The effect on overall exit is not only statistically insignificant in most specifications, it is also economically hardly significant. In the abstract they point to the estimate for medium-rated restaurants, which they give as a 14% higher likelihood of exit. Only in the conclusions at the end do they mention the much lower estimates for all restaurants of plus four to ten percent. The annual closure rate of restaurants in the Bay Area is five percent. Four percent increase of a five percent exit rate would be an additional minimum-wage-related closure of 0.2 percent of all restaurants, or one in 500. This is nothing to write home about, especially if the result is far from statistically significant.
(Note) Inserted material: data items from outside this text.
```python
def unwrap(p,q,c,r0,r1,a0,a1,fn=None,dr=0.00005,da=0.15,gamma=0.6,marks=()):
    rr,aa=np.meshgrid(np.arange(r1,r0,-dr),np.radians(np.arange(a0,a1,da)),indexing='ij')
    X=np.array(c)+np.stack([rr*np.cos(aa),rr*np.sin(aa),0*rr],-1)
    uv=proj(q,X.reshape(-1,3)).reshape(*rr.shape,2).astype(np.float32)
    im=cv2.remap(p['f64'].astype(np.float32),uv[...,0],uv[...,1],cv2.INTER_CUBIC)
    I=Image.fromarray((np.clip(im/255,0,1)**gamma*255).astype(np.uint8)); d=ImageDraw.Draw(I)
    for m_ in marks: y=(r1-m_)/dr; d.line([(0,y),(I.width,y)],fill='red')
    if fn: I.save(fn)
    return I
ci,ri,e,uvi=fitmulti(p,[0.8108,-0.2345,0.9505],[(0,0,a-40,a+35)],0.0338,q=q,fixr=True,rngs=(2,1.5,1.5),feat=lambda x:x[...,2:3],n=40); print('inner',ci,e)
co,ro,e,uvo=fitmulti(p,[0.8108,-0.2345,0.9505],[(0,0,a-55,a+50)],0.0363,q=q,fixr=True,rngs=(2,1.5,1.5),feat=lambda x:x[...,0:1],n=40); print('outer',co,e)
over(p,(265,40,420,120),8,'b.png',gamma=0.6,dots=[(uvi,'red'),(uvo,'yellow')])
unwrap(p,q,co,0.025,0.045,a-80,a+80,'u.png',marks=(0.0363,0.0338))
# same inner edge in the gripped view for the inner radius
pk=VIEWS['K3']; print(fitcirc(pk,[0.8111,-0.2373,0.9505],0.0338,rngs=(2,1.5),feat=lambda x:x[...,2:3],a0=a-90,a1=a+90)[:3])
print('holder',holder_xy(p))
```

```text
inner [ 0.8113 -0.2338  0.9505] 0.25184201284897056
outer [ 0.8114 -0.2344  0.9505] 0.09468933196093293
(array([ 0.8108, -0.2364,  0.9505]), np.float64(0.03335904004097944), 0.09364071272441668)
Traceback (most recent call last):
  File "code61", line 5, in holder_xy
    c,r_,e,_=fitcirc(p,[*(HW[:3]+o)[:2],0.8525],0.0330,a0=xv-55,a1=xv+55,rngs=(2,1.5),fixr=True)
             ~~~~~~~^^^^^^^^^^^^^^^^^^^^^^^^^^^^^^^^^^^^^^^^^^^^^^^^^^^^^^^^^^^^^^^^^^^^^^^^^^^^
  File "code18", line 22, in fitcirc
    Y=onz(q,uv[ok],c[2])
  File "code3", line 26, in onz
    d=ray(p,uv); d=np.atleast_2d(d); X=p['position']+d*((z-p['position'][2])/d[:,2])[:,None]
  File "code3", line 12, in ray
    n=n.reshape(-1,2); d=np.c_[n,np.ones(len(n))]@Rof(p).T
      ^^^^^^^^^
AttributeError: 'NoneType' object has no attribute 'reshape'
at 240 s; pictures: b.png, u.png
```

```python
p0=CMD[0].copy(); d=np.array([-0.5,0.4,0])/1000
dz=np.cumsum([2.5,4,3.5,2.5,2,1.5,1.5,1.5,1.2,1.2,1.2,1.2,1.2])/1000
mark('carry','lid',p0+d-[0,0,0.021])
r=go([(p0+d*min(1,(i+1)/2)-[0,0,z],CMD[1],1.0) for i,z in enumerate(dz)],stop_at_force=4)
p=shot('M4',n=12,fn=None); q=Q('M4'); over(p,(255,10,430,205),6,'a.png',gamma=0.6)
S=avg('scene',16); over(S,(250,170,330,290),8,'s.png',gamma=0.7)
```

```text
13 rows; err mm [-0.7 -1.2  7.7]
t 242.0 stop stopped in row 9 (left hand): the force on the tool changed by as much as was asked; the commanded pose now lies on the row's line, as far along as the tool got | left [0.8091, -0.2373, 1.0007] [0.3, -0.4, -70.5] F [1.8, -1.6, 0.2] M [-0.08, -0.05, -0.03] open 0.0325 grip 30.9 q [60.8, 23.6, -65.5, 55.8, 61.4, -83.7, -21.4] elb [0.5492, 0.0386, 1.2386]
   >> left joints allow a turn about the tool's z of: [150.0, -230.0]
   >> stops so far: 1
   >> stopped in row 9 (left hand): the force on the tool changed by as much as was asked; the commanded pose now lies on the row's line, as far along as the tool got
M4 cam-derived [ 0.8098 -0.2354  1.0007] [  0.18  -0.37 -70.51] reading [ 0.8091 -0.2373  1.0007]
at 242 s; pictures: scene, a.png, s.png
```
More exits of bad restaurants, but no overall decline
The third question remains to be answered. Does the overall number of restaurants and restaurant jobs go down, if minimum wages are hiked, or do restaurants that expand their workforce and new restaurants make up for the employment loss in badly run, failing restaurants?
On employment, the Harvard-study has to remain silent, as the Yelp-data the authors use, does not contain any information on that. Thus, the main theoretical channel, which could account for less damaging or even positive effects of minimum wages on employment, is ignored by design.
As regards the number of restaurants, the authors mention briefly, that there is a negative effect, which is not statistically relevant. However, it is not only statistically not significant, but also economically irrelevant. In a table in the annex, one can find that from a base of 45 restaurants per 10.000 inhabitants, a minimum wage hike by one dollar leads to 0.1 to 0.2 less restaurants per 10.000 people.
In conclusion, one can read this study as confirmation that no statistically and economically significant negative effects from higher minimum wages should be expected.